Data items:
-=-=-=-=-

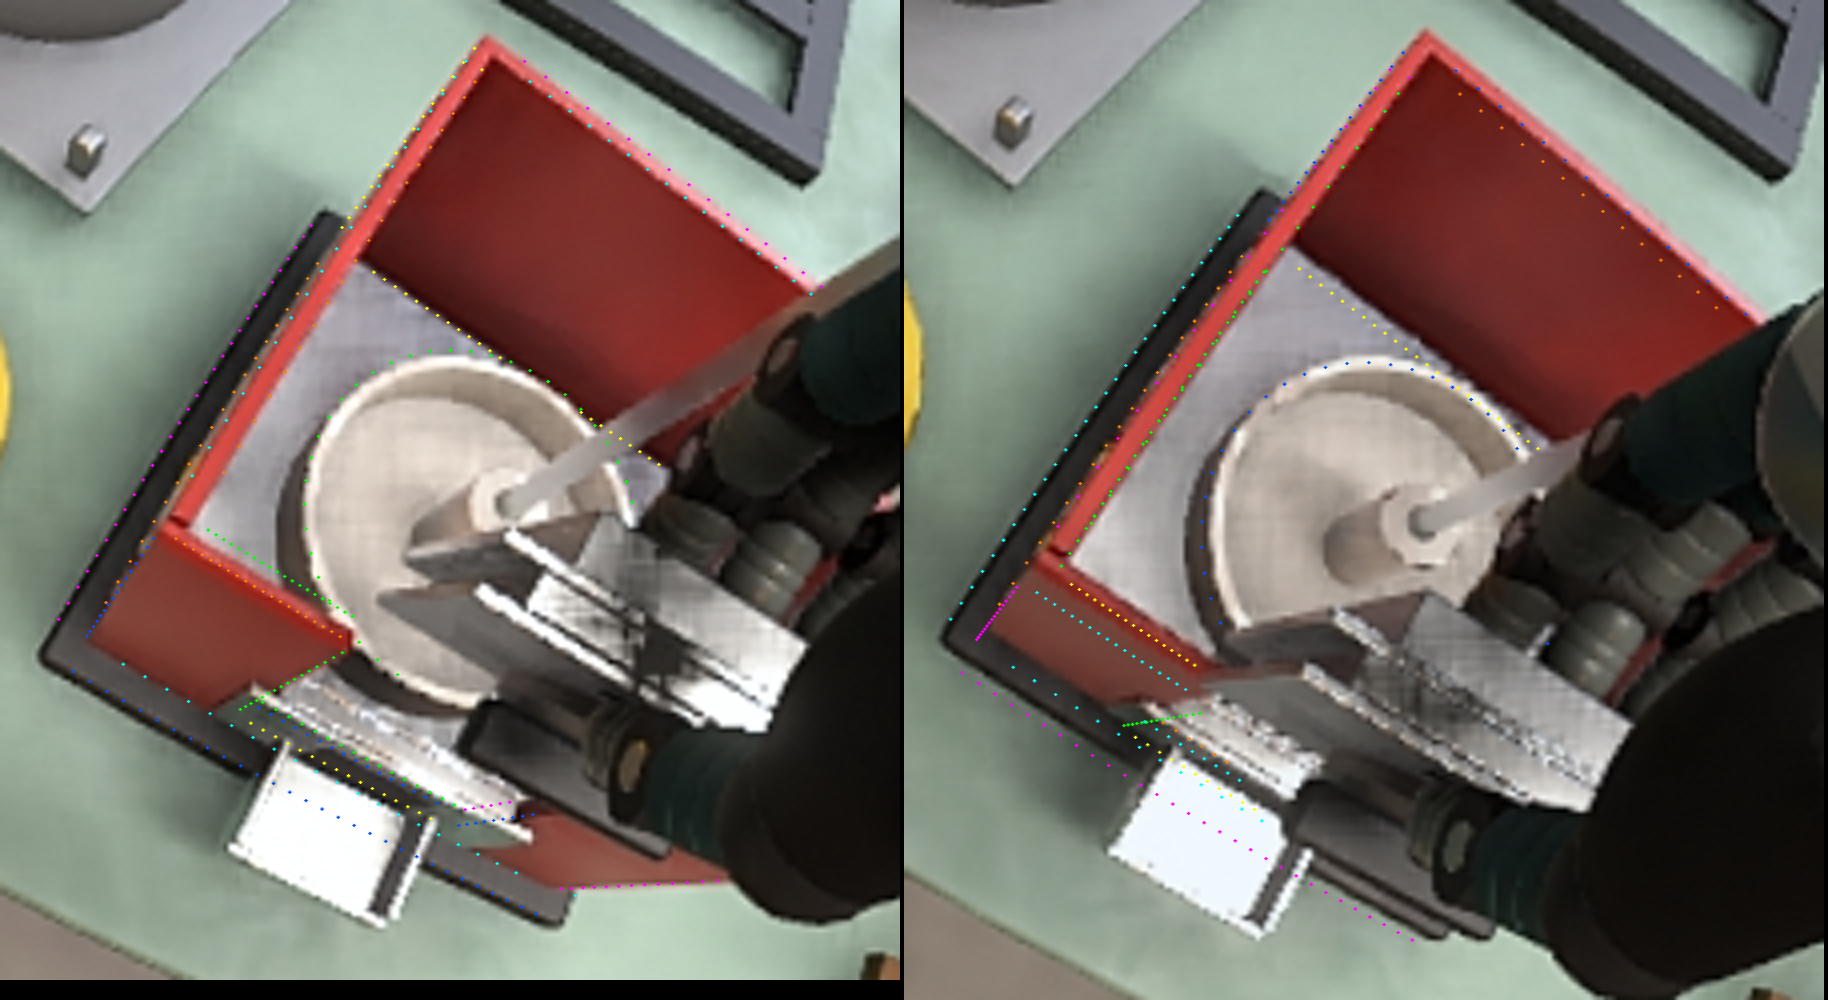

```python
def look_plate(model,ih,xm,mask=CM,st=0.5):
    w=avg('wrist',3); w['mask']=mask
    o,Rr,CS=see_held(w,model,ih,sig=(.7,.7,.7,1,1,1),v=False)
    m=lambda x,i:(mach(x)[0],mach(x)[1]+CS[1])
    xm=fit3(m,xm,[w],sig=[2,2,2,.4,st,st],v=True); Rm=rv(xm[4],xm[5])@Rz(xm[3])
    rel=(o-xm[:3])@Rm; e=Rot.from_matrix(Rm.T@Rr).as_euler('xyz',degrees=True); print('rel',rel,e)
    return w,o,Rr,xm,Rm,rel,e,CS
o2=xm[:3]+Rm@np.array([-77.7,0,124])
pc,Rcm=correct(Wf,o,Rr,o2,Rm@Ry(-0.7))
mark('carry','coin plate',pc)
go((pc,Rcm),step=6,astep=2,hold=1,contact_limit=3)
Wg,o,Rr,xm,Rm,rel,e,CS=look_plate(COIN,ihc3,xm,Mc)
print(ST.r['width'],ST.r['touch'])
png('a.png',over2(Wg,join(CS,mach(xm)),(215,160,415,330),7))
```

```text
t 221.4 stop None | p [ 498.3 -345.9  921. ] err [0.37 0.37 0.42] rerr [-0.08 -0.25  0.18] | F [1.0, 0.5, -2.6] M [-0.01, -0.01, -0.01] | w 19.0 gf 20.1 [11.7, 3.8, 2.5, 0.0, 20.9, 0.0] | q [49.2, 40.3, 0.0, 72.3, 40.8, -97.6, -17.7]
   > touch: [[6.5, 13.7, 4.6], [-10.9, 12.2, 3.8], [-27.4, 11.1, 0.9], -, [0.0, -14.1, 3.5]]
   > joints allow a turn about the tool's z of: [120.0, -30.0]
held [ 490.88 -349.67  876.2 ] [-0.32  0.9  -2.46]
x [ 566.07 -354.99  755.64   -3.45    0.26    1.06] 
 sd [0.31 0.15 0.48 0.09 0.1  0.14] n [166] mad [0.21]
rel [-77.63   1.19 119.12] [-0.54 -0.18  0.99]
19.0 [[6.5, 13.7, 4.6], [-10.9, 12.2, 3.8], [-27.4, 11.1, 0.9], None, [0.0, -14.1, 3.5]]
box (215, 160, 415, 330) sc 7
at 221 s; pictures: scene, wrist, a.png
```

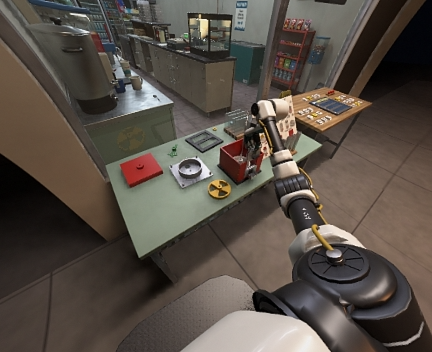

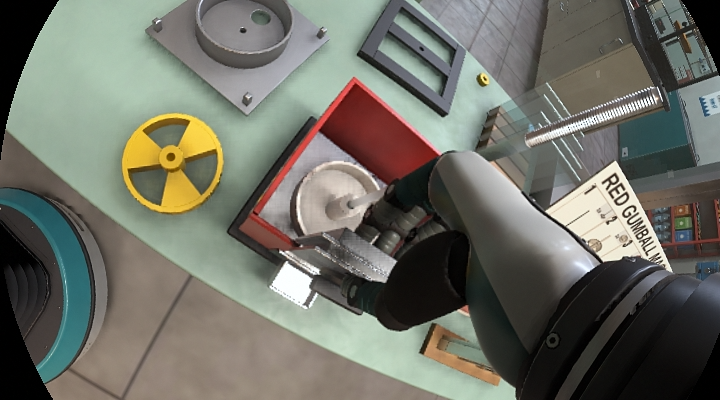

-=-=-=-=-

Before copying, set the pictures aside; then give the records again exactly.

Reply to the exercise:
```python
def look_plate(model,ih,xm,mask=CM,st=0.5):
    w=avg('wrist',3); w['mask']=mask
    o,Rr,CS=see_held(w,model,ih,sig=(.7,.7,.7,1,1,1),v=False)
    m=lambda x,i:(mach(x)[0],mach(x)[1]+CS[1])
    xm=fit3(m,xm,[w],sig=[2,2,2,.4,st,st],v=True); Rm=rv(xm[4],xm[5])@Rz(xm[3])
    rel=(o-xm[:3])@Rm; e=Rot.from_matrix(Rm.T@Rr).as_euler('xyz',degrees=True); print('rel',rel,e)
    return w,o,Rr,xm,Rm,rel,e,CS
o2=xm[:3]+Rm@np.array([-77.7,0,124])
pc,Rcm=correct(Wf,o,Rr,o2,Rm@Ry(-0.7))
mark('carry','coin plate',pc)
go((pc,Rcm),step=6,astep=2,hold=1,contact_limit=3)
Wg,o,Rr,xm,Rm,rel,e,CS=look_plate(COIN,ihc3,xm,Mc)
print(ST.r['width'],ST.r['touch'])
png('a.png',over2(Wg,join(CS,mach(xm)),(215,160,415,330),7))
```

```text
t 221.4 stop None | p [ 498.3 -345.9  921. ] err [0.37 0.37 0.42] rerr [-0.08 -0.25  0.18] | F [1.0, 0.5, -2.6] M [-0.01, -0.01, -0.01] | w 19.0 gf 20.1 [11.7, 3.8, 2.5, 0.0, 20.9, 0.0] | q [49.2, 40.3, 0.0, 72.3, 40.8, -97.6, -17.7]
   > touch: [[6.5, 13.7, 4.6], [-10.9, 12.2, 3.8], [-27.4, 11.1, 0.9], -, [0.0, -14.1, 3.5]]
   > joints allow a turn about the tool's z of: [120.0, -30.0]
held [ 490.88 -349.67  876.2 ] [-0.32  0.9  -2.46]
x [ 566.07 -354.99  755.64   -3.45    0.26    1.06] 
 sd [0.31 0.15 0.48 0.09 0.1  0.14] n [166] mad [0.21]
rel [-77.63   1.19 119.12] [-0.54 -0.18  0.99]
19.0 [[6.5, 13.7, 4.6], [-10.9, 12.2, 3.8], [-27.4, 11.1, 0.9], None, [0.0, -14.1, 3.5]]
box (215, 160, 415, 330) sc 7
at 221 s; pictures: scene, wrist, a.png
```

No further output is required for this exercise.